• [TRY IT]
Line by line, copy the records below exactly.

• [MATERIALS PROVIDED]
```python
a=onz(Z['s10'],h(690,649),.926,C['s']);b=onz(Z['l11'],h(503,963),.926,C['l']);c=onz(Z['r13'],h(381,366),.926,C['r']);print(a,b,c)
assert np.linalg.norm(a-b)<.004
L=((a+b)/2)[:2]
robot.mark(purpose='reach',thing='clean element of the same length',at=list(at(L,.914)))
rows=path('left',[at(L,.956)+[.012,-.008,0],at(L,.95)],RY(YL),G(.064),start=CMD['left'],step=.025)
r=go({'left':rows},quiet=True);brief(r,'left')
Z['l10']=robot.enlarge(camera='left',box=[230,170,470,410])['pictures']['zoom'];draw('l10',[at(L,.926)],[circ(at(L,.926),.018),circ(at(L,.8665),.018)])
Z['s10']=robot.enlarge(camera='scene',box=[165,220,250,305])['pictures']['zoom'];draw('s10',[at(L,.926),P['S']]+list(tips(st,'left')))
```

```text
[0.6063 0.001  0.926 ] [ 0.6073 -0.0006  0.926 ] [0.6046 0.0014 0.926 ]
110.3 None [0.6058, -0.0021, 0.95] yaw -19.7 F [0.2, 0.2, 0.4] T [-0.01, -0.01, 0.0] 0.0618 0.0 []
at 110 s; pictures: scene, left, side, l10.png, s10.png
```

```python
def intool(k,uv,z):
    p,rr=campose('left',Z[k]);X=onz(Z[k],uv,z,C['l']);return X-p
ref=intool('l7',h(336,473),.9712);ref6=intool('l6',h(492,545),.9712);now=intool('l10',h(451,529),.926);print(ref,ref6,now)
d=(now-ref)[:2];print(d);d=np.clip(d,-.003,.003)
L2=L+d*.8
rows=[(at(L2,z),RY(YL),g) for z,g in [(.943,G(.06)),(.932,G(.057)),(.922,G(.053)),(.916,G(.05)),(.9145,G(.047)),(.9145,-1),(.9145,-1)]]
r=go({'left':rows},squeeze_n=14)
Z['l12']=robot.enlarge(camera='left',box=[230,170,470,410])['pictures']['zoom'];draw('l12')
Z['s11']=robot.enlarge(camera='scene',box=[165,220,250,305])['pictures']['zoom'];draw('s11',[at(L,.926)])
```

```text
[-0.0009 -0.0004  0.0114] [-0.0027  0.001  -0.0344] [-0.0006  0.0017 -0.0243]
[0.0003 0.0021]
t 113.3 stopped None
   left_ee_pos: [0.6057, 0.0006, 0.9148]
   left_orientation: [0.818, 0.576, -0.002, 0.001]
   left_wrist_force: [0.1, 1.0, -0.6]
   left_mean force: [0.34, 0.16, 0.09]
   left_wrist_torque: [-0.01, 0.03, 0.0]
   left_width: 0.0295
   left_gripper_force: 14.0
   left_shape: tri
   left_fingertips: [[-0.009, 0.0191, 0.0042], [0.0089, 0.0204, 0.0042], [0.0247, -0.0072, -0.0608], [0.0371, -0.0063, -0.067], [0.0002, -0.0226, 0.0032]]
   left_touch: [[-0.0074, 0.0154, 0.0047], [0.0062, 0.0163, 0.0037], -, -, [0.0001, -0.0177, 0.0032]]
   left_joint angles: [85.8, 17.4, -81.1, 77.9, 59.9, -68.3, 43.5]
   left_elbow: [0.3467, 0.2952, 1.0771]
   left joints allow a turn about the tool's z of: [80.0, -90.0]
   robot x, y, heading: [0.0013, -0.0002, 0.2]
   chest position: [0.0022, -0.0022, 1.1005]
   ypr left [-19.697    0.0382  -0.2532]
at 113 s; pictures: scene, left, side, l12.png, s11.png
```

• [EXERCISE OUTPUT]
```python
a=onz(Z['s10'],h(690,649),.926,C['s']);b=onz(Z['l11'],h(503,963),.926,C['l']);c=onz(Z['r13'],h(381,366),.926,C['r']);print(a,b,c)
assert np.linalg.norm(a-b)<.004
L=((a+b)/2)[:2]
robot.mark(purpose='reach',thing='clean element of the same length',at=list(at(L,.914)))
rows=path('left',[at(L,.956)+[.012,-.008,0],at(L,.95)],RY(YL),G(.064),start=CMD['left'],step=.025)
r=go({'left':rows},quiet=True);brief(r,'left')
Z['l10']=robot.enlarge(camera='left',box=[230,170,470,410])['pictures']['zoom'];draw('l10',[at(L,.926)],[circ(at(L,.926),.018),circ(at(L,.8665),.018)])
Z['s10']=robot.enlarge(camera='scene',box=[165,220,250,305])['pictures']['zoom'];draw('s10',[at(L,.926),P['S']]+list(tips(st,'left')))
```

```text
[0.6063 0.001  0.926 ] [ 0.6073 -0.0006  0.926 ] [0.6046 0.0014 0.926 ]
110.3 None [0.6058, -0.0021, 0.95] yaw -19.7 F [0.2, 0.2, 0.4] T [-0.01, -0.01, 0.0] 0.0618 0.0 []
at 110 s; pictures: scene, left, side, l10.png, s10.png
```

```python
def intool(k,uv,z):
    p,rr=campose('left',Z[k]);X=onz(Z[k],uv,z,C['l']);return X-p
ref=intool('l7',h(336,473),.9712);ref6=intool('l6',h(492,545),.9712);now=intool('l10',h(451,529),.926);print(ref,ref6,now)
d=(now-ref)[:2];print(d);d=np.clip(d,-.003,.003)
L2=L+d*.8
rows=[(at(L2,z),RY(YL),g) for z,g in [(.943,G(.06)),(.932,G(.057)),(.922,G(.053)),(.916,G(.05)),(.9145,G(.047)),(.9145,-1),(.9145,-1)]]
r=go({'left':rows},squeeze_n=14)
Z['l12']=robot.enlarge(camera='left',box=[230,170,470,410])['pictures']['zoom'];draw('l12')
Z['s11']=robot.enlarge(camera='scene',box=[165,220,250,305])['pictures']['zoom'];draw('s11',[at(L,.926)])
```

```text
[-0.0009 -0.0004  0.0114] [-0.0027  0.001  -0.0344] [-0.0006  0.0017 -0.0243]
[0.0003 0.0021]
t 113.3 stopped None
   left_ee_pos: [0.6057, 0.0006, 0.9148]
   left_orientation: [0.818, 0.576, -0.002, 0.001]
   left_wrist_force: [0.1, 1.0, -0.6]
   left_mean force: [0.34, 0.16, 0.09]
   left_wrist_torque: [-0.01, 0.03, 0.0]
   left_width: 0.0295
   left_gripper_force: 14.0
   left_shape: tri
   left_fingertips: [[-0.009, 0.0191, 0.0042], [0.0089, 0.0204, 0.0042], [0.0247, -0.0072, -0.0608], [0.0371, -0.0063, -0.067], [0.0002, -0.0226, 0.0032]]
   left_touch: [[-0.0074, 0.0154, 0.0047], [0.0062, 0.0163, 0.0037], -, -, [0.0001, -0.0177, 0.0032]]
   left_joint angles: [85.8, 17.4, -81.1, 77.9, 59.9, -68.3, 43.5]
   left_elbow: [0.3467, 0.2952, 1.0771]
   left joints allow a turn about the tool's z of: [80.0, -90.0]
   robot x, y, heading: [0.0013, -0.0002, 0.2]
   chest position: [0.0022, -0.0022, 1.1005]
   ypr left [-19.697    0.0382  -0.2532]
at 113 s; pictures: scene, left, side, l12.png, s11.png
```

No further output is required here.